Dlaczego na lukratywny interes czy korzystne transakcje przynoszące krociowe zyski mówimy KOKOSY? 
To jednemu z naszych najznakomitszych mistrzów słowa, genialnemu twórcy „Lalki” zawdzięczamy to określenie. Bolesław Prus nie posłużył się wprawdzie samą formą KOKOSY – użył utworzonego przez siebie okazjonalizmu, mającego postać wyrażenia KOKOSOWY INTERES. Od tego właśnie KOKOSOWEGO INTERESU, który wszedł do potocznej polszczyzny jako frazeologizm o znaczeniu ‘wyjątkowo korzystna, udana transakcja handlowa; przedsięwzięcie dające wielkie zyski’, pochodzi rzeczownik plurale tantum KOKOSY o tym samym znaczeniu. 

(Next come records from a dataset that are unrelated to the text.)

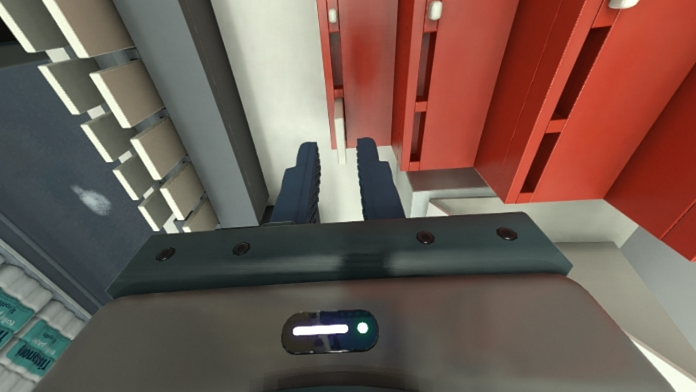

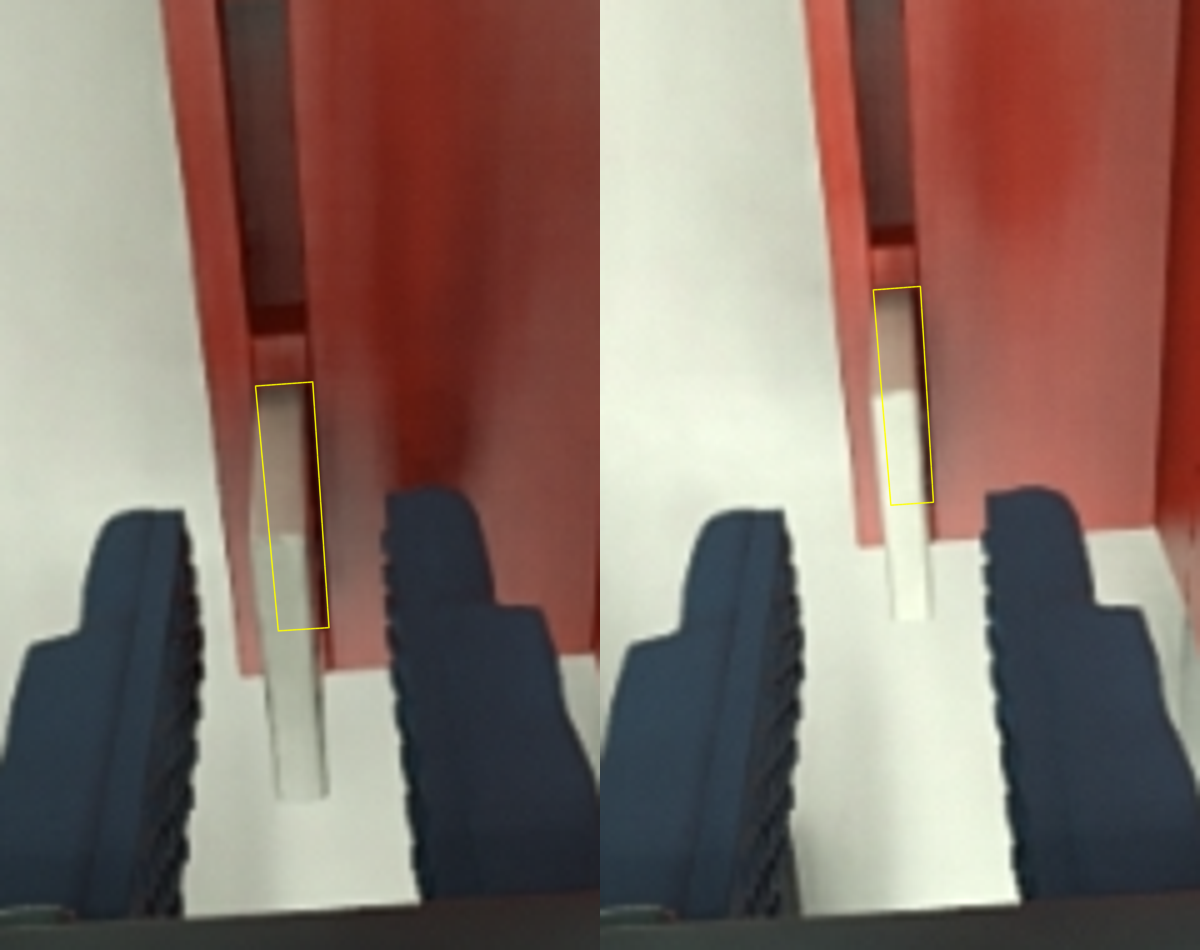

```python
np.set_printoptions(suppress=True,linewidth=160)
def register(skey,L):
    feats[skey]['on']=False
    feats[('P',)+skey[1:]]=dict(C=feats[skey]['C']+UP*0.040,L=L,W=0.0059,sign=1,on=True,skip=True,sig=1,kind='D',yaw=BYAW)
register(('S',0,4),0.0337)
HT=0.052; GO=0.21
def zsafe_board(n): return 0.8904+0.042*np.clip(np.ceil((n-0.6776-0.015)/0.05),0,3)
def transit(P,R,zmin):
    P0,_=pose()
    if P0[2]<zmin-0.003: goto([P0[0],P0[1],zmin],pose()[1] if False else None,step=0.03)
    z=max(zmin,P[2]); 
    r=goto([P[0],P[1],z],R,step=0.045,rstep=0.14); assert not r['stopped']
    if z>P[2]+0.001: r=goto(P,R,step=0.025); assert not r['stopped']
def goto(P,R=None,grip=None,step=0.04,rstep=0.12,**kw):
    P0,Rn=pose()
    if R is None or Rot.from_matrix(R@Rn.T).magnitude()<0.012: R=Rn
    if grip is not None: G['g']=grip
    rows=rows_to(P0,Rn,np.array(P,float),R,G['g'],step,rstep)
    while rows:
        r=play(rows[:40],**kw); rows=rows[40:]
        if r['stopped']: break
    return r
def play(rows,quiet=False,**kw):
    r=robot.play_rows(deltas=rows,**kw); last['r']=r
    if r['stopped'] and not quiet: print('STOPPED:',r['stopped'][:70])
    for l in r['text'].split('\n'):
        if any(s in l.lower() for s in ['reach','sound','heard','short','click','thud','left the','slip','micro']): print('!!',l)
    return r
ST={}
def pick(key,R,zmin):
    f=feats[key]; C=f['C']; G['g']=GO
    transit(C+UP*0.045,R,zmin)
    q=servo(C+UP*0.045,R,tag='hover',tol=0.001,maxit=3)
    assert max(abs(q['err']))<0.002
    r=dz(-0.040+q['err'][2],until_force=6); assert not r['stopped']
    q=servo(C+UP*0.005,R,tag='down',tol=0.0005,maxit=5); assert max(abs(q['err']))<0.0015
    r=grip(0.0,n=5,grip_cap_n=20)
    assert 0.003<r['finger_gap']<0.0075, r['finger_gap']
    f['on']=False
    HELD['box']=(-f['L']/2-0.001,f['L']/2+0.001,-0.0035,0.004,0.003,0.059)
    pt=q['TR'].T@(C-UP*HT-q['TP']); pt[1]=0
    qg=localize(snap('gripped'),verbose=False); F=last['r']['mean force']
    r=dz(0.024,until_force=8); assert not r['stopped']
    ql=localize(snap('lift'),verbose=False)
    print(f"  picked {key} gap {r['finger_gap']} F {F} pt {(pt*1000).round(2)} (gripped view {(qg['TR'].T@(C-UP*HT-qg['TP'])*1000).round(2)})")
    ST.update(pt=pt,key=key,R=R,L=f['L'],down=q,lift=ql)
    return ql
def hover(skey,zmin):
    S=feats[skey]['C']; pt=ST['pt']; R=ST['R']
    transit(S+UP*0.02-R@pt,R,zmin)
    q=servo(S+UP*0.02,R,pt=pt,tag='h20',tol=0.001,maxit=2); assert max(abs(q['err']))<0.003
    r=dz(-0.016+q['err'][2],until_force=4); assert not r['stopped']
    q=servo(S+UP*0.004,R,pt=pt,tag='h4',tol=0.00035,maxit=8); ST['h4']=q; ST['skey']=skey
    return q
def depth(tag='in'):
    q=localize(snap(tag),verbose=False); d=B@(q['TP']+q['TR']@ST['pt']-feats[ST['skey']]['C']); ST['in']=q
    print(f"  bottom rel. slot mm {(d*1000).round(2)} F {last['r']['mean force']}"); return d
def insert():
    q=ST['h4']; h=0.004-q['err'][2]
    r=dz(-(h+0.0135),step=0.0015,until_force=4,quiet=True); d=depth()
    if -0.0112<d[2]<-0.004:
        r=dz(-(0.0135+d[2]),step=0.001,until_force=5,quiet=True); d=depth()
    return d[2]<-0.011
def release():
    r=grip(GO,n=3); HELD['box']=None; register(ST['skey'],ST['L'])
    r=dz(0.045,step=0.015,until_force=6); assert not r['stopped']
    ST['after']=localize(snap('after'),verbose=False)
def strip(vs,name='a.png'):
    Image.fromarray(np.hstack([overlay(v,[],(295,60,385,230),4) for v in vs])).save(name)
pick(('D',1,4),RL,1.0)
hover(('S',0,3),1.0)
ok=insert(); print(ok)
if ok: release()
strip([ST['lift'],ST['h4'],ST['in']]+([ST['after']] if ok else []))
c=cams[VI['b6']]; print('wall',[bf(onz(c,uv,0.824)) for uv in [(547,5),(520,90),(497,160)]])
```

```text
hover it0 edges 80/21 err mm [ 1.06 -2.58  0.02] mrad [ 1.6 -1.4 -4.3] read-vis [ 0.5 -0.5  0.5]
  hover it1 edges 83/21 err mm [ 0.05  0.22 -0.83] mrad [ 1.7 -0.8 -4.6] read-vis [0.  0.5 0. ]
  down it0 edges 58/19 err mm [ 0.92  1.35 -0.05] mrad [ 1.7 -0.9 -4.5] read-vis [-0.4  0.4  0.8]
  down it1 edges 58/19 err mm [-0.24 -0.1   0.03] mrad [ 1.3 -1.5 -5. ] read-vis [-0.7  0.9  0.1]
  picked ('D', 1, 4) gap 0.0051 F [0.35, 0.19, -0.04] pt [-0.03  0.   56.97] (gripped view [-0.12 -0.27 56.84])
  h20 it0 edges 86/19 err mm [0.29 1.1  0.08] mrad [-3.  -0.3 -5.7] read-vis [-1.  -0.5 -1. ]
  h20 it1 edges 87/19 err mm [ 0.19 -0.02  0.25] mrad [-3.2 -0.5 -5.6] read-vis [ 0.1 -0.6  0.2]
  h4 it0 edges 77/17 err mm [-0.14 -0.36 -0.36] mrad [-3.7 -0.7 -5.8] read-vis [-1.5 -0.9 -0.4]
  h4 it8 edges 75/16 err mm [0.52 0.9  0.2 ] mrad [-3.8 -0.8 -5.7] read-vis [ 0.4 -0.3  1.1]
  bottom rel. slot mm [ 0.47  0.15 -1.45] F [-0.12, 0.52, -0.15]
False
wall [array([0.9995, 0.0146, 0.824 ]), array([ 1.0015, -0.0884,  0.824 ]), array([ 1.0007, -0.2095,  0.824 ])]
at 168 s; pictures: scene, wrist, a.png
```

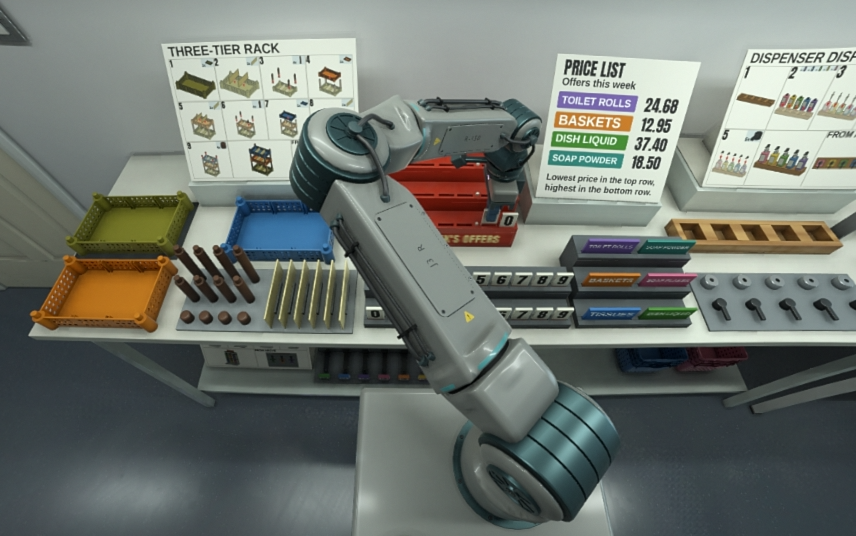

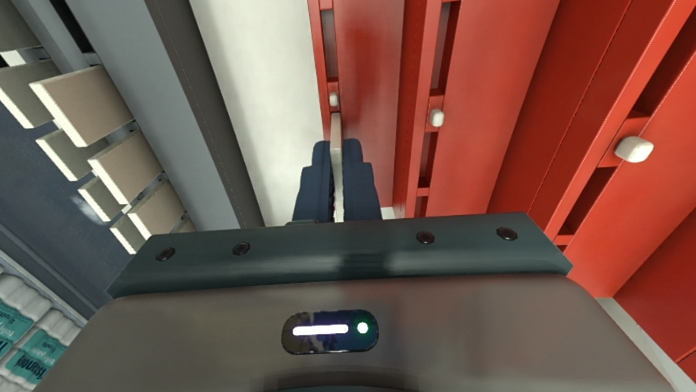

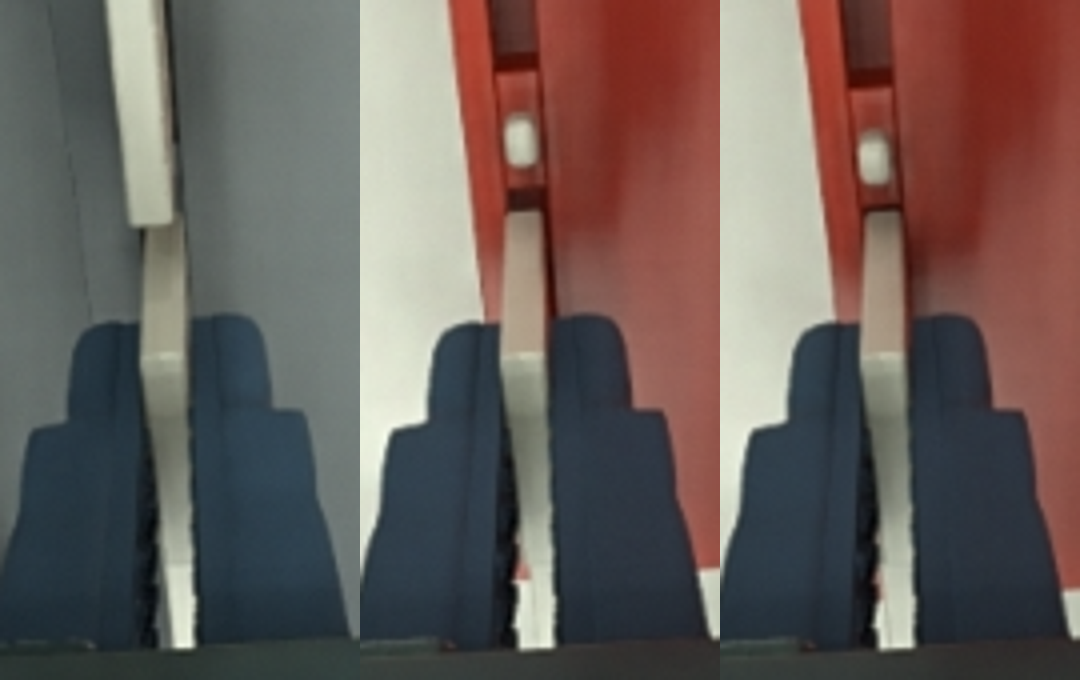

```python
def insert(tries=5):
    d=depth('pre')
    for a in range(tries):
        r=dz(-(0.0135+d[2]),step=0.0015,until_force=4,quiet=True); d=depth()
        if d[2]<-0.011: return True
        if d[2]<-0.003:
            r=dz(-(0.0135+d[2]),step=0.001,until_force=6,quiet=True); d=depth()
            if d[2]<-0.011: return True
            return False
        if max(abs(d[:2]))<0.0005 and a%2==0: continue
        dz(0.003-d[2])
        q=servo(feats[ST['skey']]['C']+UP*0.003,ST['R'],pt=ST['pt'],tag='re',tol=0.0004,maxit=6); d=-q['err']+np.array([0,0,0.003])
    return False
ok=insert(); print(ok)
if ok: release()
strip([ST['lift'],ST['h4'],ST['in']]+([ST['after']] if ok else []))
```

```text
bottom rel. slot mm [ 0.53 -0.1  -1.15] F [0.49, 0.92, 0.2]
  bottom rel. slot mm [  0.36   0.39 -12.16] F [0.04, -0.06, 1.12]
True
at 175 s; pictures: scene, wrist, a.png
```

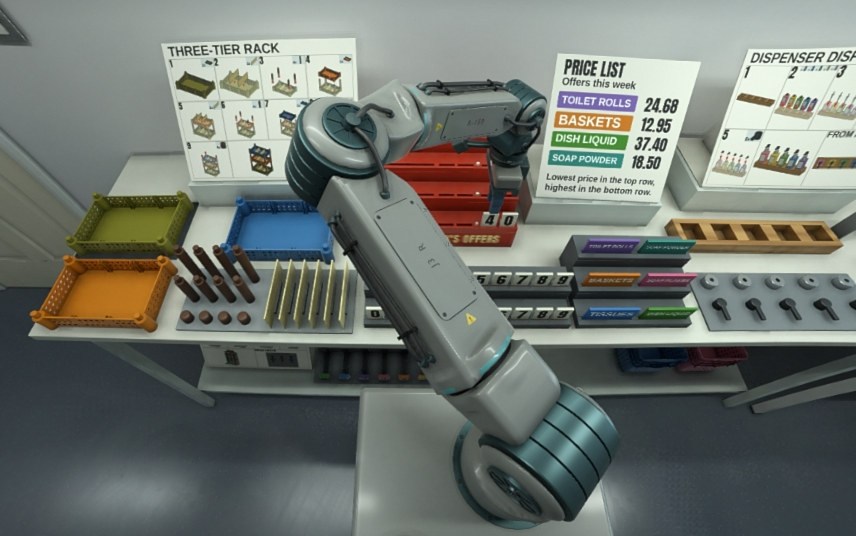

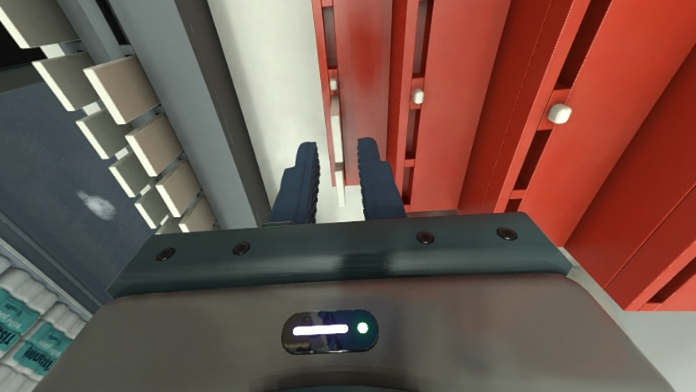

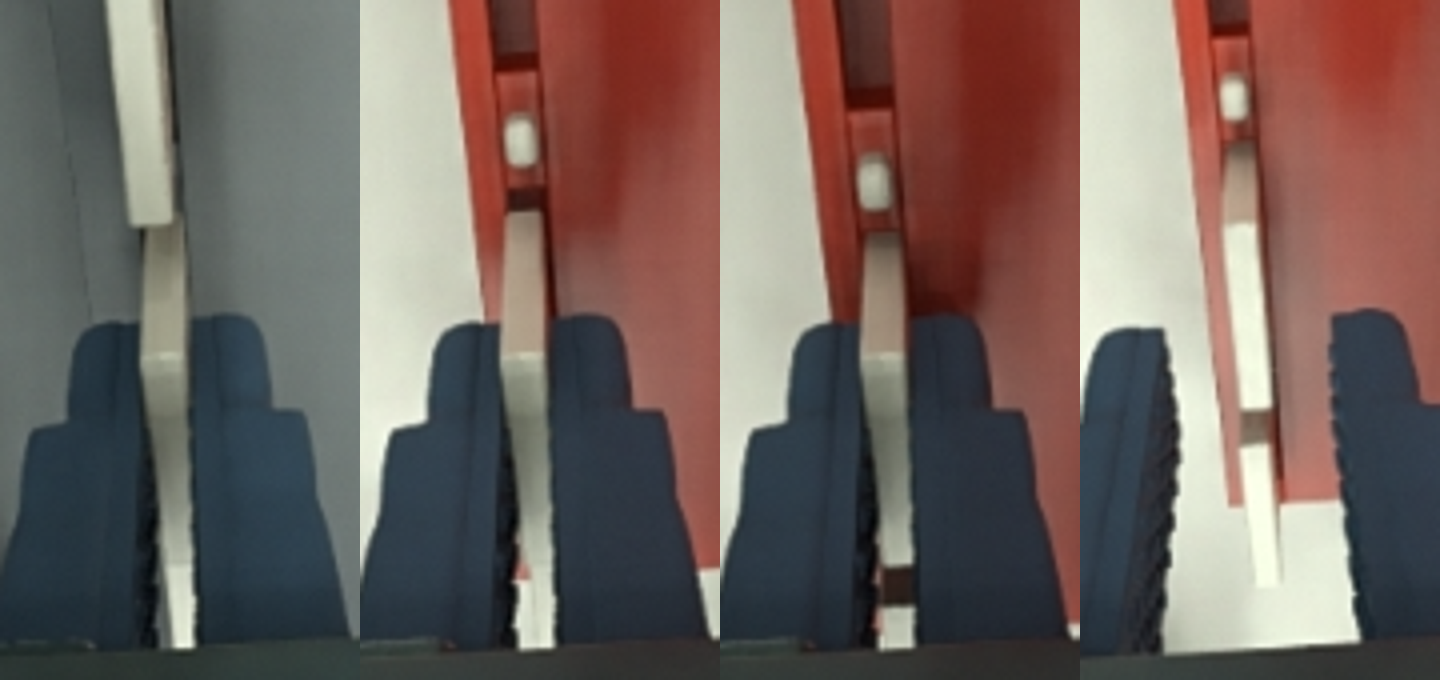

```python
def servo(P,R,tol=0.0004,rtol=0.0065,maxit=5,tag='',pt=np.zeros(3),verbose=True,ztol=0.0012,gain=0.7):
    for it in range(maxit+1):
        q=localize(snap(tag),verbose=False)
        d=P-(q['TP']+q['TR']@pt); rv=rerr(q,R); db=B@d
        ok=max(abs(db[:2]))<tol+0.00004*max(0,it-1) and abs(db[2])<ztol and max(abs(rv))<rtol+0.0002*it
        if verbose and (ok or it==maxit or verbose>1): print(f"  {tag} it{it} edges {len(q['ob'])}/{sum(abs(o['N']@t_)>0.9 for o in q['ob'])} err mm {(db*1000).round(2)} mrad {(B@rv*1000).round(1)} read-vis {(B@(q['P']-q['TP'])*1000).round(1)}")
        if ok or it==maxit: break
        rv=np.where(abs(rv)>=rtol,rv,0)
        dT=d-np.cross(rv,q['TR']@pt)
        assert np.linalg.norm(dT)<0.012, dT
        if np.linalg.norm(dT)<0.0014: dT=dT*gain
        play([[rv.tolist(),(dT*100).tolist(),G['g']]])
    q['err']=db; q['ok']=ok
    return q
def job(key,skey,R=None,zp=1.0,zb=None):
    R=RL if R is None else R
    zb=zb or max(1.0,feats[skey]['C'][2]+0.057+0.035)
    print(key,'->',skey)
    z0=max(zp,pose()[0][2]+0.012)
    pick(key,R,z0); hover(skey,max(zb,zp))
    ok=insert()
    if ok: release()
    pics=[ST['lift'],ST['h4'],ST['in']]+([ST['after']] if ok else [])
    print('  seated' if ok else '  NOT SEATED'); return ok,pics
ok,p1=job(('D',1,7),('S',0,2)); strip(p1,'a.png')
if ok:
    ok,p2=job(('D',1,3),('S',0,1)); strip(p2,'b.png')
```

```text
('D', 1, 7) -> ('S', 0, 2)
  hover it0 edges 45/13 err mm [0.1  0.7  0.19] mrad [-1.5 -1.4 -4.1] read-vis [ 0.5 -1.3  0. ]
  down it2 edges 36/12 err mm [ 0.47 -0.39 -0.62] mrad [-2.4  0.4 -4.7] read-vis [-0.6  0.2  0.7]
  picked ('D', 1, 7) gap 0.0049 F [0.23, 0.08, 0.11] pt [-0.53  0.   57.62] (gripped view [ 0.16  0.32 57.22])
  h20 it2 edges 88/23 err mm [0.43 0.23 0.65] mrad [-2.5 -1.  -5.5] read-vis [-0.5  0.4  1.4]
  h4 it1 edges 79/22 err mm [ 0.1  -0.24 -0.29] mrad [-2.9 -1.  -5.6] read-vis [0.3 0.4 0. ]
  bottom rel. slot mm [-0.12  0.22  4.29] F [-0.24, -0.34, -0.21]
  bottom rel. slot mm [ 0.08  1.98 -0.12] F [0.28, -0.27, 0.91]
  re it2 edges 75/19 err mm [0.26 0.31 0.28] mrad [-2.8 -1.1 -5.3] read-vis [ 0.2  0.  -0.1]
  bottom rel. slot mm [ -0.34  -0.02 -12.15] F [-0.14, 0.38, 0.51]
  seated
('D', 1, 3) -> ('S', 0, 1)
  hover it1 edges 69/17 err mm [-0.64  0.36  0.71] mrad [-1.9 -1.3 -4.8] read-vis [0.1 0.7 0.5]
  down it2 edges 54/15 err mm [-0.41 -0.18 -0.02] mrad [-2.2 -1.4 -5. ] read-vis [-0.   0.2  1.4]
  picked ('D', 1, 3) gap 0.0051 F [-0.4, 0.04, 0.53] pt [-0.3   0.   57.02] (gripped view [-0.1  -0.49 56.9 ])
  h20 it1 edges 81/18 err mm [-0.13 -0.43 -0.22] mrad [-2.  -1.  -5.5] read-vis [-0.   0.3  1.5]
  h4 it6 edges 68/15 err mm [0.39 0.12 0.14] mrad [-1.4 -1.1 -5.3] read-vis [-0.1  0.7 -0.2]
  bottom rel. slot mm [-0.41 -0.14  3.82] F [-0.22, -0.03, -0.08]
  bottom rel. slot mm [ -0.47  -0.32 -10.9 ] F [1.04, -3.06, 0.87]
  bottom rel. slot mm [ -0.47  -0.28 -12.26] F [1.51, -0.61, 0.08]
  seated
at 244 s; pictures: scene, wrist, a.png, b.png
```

Sam KOKOS – rzeczownik mający formy obu liczb i oznaczający ‘owoc palmy kokosowej’ – to zapożyczenie z niemieckiego z początków XIX w. Niemieckie das Kokos jest skróceniem dłuższego die Kokosnuss ‘orzech kokosowy’. A do niemczyzny Kokos trafił zapewne z hiszpańskiego lub portugalskiego, w których to językach słowo coco oznaczało niegdyś – co ciekawe – nie tylko ‘orzech kokosowy’, lecz także ‘straszydło; coś, czym się straszy dzieci’, a także ‘robak, robal, czerw’.